Clancy's wavering stopped. Possible husbands could not be entrusted with knowledge prejudicial to her chances as a possible wife.

"If you're going to continue absurd, we'll go up-stairs again," she announced.

Her chin came slightly forward. Randall looked at her doubtfully, but he was too full of himself, as all lovers are, to press the subject of Clancy's worriment. He was tactful enough, after all. And he told her of his boyhood in Ohio, of his decision to come to New York, of the accident that had caused him to leave the bank which, on the strength of his father's Congressional career, had offered him an opening. It had to do with the discontinuance of the account of an apparently valuable customer. Randall, acting temporarily as cashier, had, on his own responsibility, refused further credit to the customer. He had done so because a study of the man's market operations had convinced him that a corner, which would send the customer into involuntary bankruptcy, had been effected. There had ensued a week of disgrace; his job had hung in the balance. Then the customer's firm suspended; the receiver stepped in, and Randall had been offered a raise in salary because of the money—from the refusal of worthless paper offered as security by the bankrupt—that the bank had been saved.

He had refused the increase in salary and left the bank, convinced—and having convinced certain financiers—that his judgment of the stock-market was worth something. His success had been achieved only in the past two years, but he was worth some hundreds of thousands of dollars, with every prospect, Clancy gathered, of entering the millionaire class before he was much over thirty.

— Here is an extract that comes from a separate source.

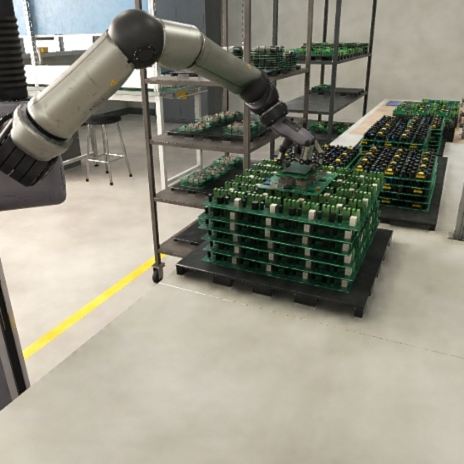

He went farther back. Despite his apparently glowing health, he'd suffered a bad knee at football. The army had rejected him in 1917. Later on, when the need for men had forced the examiners to be less stringent, he had been accepted, and had been detailed to a training-camp. But he had won no glory, achieving a sergeancy shortly before the armistice. He had not gone abroad. He was a graduate of the University of Illinois, knew enough about farming to maintain a sort of "ranch" in Connecticut, and was enthusiastic about motor-cars.

This was about as far as he got when he insisted that Clancy supplement his slight knowledge of her. She told him of the Zenith normal school, which she had attended for two years, of the summer residents of Zenith, of the fishing-weirs, of the stage that brought the mail from Bucksport, of the baseball games played within the fort of Revolutionary times on the top of the hill on which the town of Zenith was built. And this was as far as she had reached when Vandervent found them.

He was extremely polite, but extremely insistent in a way that admitted of no refusal.

"I say, Randall, you mustn't monopolize Miss Deane. It's not generous, you know. You've been lucky enough. This is my dance."

Clancy didn't remember the fact, but while she and Randall had rambled on, she had been doing some close thinking. She couldn't confess to Vandervent that she was Florine Ladue, but she could utilize the heaven-sent opportunity to fascinate the man who might, within twenty-four hours, hold her life in his hand—although it couldn't be as serious as that, she insisted to herself. But, in the next breath, she decided that it could easily be as serious as that, and even more serious. Yet, with all her worry, she could repress a smile at Randall's stiff courtesy to his rival. Clancy was young, and life was thrilling.